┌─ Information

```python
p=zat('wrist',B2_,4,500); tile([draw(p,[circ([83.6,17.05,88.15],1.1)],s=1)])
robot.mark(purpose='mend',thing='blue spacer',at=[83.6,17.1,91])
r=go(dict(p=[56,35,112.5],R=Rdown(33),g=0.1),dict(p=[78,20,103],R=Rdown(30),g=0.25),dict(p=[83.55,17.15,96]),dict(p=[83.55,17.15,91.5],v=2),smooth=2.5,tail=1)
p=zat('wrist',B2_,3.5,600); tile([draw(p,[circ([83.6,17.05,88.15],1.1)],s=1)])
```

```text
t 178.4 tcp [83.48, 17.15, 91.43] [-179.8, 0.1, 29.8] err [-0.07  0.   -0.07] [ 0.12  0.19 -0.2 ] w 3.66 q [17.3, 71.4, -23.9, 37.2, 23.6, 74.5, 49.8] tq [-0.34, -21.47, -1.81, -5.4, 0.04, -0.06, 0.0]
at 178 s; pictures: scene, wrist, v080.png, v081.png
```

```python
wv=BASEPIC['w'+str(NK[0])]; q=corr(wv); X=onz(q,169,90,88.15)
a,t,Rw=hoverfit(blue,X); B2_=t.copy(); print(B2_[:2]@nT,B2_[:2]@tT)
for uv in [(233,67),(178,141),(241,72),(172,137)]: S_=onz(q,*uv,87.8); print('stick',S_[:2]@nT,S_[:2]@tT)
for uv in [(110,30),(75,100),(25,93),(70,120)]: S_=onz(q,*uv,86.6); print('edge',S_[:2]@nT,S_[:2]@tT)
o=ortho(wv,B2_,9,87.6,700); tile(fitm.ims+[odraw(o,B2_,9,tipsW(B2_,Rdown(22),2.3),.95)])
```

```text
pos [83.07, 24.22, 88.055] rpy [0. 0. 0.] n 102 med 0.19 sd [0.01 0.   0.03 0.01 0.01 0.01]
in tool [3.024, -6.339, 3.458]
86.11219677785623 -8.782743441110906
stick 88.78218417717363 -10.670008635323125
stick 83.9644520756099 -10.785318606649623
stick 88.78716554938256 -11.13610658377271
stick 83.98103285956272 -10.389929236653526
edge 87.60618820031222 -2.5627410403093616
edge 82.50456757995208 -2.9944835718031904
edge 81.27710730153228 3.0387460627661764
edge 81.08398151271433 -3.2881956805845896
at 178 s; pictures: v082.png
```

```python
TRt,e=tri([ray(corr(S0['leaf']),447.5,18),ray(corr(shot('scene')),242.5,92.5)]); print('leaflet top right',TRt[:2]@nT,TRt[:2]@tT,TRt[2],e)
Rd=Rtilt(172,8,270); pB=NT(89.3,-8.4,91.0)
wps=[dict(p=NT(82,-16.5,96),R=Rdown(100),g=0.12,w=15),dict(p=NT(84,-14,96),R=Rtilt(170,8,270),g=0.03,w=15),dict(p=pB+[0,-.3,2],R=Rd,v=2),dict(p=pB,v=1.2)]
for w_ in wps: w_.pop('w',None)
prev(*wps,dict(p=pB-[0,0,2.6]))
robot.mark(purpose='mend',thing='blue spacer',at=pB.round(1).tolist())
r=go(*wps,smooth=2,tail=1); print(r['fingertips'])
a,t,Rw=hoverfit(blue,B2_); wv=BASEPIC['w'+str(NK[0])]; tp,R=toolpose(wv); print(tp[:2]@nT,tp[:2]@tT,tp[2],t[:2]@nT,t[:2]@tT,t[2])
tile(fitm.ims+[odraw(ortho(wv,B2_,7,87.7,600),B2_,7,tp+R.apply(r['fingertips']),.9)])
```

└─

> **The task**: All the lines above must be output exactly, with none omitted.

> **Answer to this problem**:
```python
p=zat('wrist',B2_,4,500); tile([draw(p,[circ([83.6,17.05,88.15],1.1)],s=1)])
robot.mark(purpose='mend',thing='blue spacer',at=[83.6,17.1,91])
r=go(dict(p=[56,35,112.5],R=Rdown(33),g=0.1),dict(p=[78,20,103],R=Rdown(30),g=0.25),dict(p=[83.55,17.15,96]),dict(p=[83.55,17.15,91.5],v=2),smooth=2.5,tail=1)
p=zat('wrist',B2_,3.5,600); tile([draw(p,[circ([83.6,17.05,88.15],1.1)],s=1)])
```

```text
t 178.4 tcp [83.48, 17.15, 91.43] [-179.8, 0.1, 29.8] err [-0.07  0.   -0.07] [ 0.12  0.19 -0.2 ] w 3.66 q [17.3, 71.4, -23.9, 37.2, 23.6, 74.5, 49.8] tq [-0.34, -21.47, -1.81, -5.4, 0.04, -0.06, 0.0]
at 178 s; pictures: scene, wrist, v080.png, v081.png
```

```python
wv=BASEPIC['w'+str(NK[0])]; q=corr(wv); X=onz(q,169,90,88.15)
a,t,Rw=hoverfit(blue,X); B2_=t.copy(); print(B2_[:2]@nT,B2_[:2]@tT)
for uv in [(233,67),(178,141),(241,72),(172,137)]: S_=onz(q,*uv,87.8); print('stick',S_[:2]@nT,S_[:2]@tT)
for uv in [(110,30),(75,100),(25,93),(70,120)]: S_=onz(q,*uv,86.6); print('edge',S_[:2]@nT,S_[:2]@tT)
o=ortho(wv,B2_,9,87.6,700); tile(fitm.ims+[odraw(o,B2_,9,tipsW(B2_,Rdown(22),2.3),.95)])
```

```text
pos [83.07, 24.22, 88.055] rpy [0. 0. 0.] n 102 med 0.19 sd [0.01 0.   0.03 0.01 0.01 0.01]
in tool [3.024, -6.339, 3.458]
86.11219677785623 -8.782743441110906
stick 88.78218417717363 -10.670008635323125
stick 83.9644520756099 -10.785318606649623
stick 88.78716554938256 -11.13610658377271
stick 83.98103285956272 -10.389929236653526
edge 87.60618820031222 -2.5627410403093616
edge 82.50456757995208 -2.9944835718031904
edge 81.27710730153228 3.0387460627661764
edge 81.08398151271433 -3.2881956805845896
at 178 s; pictures: v082.png
```

```python
TRt,e=tri([ray(corr(S0['leaf']),447.5,18),ray(corr(shot('scene')),242.5,92.5)]); print('leaflet top right',TRt[:2]@nT,TRt[:2]@tT,TRt[2],e)
Rd=Rtilt(172,8,270); pB=NT(89.3,-8.4,91.0)
wps=[dict(p=NT(82,-16.5,96),R=Rdown(100),g=0.12,w=15),dict(p=NT(84,-14,96),R=Rtilt(170,8,270),g=0.03,w=15),dict(p=pB+[0,-.3,2],R=Rd,v=2),dict(p=pB,v=1.2)]
for w_ in wps: w_.pop('w',None)
prev(*wps,dict(p=pB-[0,0,2.6]))
robot.mark(purpose='mend',thing='blue spacer',at=pB.round(1).tolist())
r=go(*wps,smooth=2,tail=1); print(r['fingertips'])
a,t,Rw=hoverfit(blue,B2_); wv=BASEPIC['w'+str(NK[0])]; tp,R=toolpose(wv); print(tp[:2]@nT,tp[:2]@tT,tp[2],t[:2]@nT,t[:2]@tT,t[2])
tile(fitm.ims+[odraw(ortho(wv,B2_,7,87.7,600),B2_,7,tp+R.apply(r['fingertips']),.9)])
```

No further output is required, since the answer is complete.